O secretário de Polícia Civil do Rio, delegado Felipe Curi, confirmou o aumento dos roubos de carros elétricos e a descoberta de pontos de recarga em favelas. Em 2023, agentes encontraram um wallbox — carregador fixo residencial — instalado por traficantes na Penha, utilizado para abastecer veículos avaliados em mais de R$ 200 mil.

— A principal vantagem do carro elétrico para o crime é a possibilidade de recarga dentro da própria comunidade, evitando deslocamentos e a compra de combustível — explica Curi.

Roubos em crescimento

O aumento dos roubos desses veículos pode estar relacionado à expansão das vendas no estado. Segundo a Associação Brasileira do Veículo Elétrico, em 2024 foram vendidos 12.754 carros elétricos no Rio; no ano seguinte, o número saltou quase 60%, chegando a 20.262 unidades.

Outra possível explicação, segundo policiais, seria uma retaliação dos criminosos após operações recentes, como a da Penha em outubro do ano passado, que resultou em 117 mortes, e a Barricada Zero, em novembro. Após essas ações, traficantes teriam sido orientados a intensificar os roubos de veículos, incluindo elétricos.
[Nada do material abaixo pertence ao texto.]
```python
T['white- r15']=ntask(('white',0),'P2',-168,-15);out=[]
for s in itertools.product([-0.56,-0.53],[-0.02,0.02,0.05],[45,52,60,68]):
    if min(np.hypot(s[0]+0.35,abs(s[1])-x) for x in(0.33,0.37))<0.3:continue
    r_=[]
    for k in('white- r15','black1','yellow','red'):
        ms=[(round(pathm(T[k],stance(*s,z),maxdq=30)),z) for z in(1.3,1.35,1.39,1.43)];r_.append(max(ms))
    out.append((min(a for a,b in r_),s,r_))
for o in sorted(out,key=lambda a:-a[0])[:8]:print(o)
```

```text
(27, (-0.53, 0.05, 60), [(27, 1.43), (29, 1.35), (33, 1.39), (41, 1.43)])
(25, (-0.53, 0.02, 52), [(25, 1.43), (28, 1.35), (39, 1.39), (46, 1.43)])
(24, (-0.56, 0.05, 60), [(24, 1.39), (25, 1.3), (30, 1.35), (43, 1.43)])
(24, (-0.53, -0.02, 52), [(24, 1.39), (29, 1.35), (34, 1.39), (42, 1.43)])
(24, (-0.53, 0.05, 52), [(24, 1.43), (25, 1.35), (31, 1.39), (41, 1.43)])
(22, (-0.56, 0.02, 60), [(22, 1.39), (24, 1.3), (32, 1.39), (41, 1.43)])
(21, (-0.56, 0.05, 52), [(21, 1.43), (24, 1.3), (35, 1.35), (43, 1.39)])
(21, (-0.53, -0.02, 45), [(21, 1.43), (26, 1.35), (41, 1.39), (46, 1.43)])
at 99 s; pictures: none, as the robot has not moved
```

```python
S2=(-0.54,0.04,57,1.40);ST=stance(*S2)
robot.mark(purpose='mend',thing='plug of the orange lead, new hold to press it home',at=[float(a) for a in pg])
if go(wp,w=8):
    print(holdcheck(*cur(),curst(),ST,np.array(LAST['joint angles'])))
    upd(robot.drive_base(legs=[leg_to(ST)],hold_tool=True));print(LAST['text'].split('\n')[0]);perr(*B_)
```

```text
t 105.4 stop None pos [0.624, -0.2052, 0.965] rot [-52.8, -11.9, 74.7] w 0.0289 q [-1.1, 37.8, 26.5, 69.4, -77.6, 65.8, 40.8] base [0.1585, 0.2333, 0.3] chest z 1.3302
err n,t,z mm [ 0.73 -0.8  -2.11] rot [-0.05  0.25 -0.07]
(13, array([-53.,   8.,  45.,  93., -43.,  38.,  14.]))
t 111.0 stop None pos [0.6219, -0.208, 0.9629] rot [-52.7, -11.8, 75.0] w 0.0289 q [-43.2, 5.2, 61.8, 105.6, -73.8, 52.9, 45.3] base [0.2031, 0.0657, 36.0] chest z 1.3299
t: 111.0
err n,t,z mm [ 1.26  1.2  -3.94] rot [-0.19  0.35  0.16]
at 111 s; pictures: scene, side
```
Como parte do combate ao crime, a Operação Torniquete segue em andamento diariamente no estado. O secretário Felipe Curi destaca que a atenção agora se volta para cidades da Baixada Fluminense, especialmente Duque de Caxias, que lidera o ranking estadual de roubos de veículos. Entre janeiro e novembro de 2023, a 59ª DP (Duque de Caxias) registrou 1.232 ocorrências desse tipo.

Foco na Baixada

Relatório interno da Polícia Civil, baseado em apenas uma marca de carro elétrico, aponta 54 ocorrências na Baixada Fluminense em 2023, sendo 13 delas em Duque de Caxias.

Em nota, a Light informou que “em parceria com as forças de segurança, combate diariamente fraudes e irregularidades em sua rede elétrica”. A empresa afirmou ainda estar atenta a novos métodos de uso indevido da rede para recarga de veículos elétricos e que avalia estratégias técnicas e operacionais para enfrentar esse tipo de ocorrência.